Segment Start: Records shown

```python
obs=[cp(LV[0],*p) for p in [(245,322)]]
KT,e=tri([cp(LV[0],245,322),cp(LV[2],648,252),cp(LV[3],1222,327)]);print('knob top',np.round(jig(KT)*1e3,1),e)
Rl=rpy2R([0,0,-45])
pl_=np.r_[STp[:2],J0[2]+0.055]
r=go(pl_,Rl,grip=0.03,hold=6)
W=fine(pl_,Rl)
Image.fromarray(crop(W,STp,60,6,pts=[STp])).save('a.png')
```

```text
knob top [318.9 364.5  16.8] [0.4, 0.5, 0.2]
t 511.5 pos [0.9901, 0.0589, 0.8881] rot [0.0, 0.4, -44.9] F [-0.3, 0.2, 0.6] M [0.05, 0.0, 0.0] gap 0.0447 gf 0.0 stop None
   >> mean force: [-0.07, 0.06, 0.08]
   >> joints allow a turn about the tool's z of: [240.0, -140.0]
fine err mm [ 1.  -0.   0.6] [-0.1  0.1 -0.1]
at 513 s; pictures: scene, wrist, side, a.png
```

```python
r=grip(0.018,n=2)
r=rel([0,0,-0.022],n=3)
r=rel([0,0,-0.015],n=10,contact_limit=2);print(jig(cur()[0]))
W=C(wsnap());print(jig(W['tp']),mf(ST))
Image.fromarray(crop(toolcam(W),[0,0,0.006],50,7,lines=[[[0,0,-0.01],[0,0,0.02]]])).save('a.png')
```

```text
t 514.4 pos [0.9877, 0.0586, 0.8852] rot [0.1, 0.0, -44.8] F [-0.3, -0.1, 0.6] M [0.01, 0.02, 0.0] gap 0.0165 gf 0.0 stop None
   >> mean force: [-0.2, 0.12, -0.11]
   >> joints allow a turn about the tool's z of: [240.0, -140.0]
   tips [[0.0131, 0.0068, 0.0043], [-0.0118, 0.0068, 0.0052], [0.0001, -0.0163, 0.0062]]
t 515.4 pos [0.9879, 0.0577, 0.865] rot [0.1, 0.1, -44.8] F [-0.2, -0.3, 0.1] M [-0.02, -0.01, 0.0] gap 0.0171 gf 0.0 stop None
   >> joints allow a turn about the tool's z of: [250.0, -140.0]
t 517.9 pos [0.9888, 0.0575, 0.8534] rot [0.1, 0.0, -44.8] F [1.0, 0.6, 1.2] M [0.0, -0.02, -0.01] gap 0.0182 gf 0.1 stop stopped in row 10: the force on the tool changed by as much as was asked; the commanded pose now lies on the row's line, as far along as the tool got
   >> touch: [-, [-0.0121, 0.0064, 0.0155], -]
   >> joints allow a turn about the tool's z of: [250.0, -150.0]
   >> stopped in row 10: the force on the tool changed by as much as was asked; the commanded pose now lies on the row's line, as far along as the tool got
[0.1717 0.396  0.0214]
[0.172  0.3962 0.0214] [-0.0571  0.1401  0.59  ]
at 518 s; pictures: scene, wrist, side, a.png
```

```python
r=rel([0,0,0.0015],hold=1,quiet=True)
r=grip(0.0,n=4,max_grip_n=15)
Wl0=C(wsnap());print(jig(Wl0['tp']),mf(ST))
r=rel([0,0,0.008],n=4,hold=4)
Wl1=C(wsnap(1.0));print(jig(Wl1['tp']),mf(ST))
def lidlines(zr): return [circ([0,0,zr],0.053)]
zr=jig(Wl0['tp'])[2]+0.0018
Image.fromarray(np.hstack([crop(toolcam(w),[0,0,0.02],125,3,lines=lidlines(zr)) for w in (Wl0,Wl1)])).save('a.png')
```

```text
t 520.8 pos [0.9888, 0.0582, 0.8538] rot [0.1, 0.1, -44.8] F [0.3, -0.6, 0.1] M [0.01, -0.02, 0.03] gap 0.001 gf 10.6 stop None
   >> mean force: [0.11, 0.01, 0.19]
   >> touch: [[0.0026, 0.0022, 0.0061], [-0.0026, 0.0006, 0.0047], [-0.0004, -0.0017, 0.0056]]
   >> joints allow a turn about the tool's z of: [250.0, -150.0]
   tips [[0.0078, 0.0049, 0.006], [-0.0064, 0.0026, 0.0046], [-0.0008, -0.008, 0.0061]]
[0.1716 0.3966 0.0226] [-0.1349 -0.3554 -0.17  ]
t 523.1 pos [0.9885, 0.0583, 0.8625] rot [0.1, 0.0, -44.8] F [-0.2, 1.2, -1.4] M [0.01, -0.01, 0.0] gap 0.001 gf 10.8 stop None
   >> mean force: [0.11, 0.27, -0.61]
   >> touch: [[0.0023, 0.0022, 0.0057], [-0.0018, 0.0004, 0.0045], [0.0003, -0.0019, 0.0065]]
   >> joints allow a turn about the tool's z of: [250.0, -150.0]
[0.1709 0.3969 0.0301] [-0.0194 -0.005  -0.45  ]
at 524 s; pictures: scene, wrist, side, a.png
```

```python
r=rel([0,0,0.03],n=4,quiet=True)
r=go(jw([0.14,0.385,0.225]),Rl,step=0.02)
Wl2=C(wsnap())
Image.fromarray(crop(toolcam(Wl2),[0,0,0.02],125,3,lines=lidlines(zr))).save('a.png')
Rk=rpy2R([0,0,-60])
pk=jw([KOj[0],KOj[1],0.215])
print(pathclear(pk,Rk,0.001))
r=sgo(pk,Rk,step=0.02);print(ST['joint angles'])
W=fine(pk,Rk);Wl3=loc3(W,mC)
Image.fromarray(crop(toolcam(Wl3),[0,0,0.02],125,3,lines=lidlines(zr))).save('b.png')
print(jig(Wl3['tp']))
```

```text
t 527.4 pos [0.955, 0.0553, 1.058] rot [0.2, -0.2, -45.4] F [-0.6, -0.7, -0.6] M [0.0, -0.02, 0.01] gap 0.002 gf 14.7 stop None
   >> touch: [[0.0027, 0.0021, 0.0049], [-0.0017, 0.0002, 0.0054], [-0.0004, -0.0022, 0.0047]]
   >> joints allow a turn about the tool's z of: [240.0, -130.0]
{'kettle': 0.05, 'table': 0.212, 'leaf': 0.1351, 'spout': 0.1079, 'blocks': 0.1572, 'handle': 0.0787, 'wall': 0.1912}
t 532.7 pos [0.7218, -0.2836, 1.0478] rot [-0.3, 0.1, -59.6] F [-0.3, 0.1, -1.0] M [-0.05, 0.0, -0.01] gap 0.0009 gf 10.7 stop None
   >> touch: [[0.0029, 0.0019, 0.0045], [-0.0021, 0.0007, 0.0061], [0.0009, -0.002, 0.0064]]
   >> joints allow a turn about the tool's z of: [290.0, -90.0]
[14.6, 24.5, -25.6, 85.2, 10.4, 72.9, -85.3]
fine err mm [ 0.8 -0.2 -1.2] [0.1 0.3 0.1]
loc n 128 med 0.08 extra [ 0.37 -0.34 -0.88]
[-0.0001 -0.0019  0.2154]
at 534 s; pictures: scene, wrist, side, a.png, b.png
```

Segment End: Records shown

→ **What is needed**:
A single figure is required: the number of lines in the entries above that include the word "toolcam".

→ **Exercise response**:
4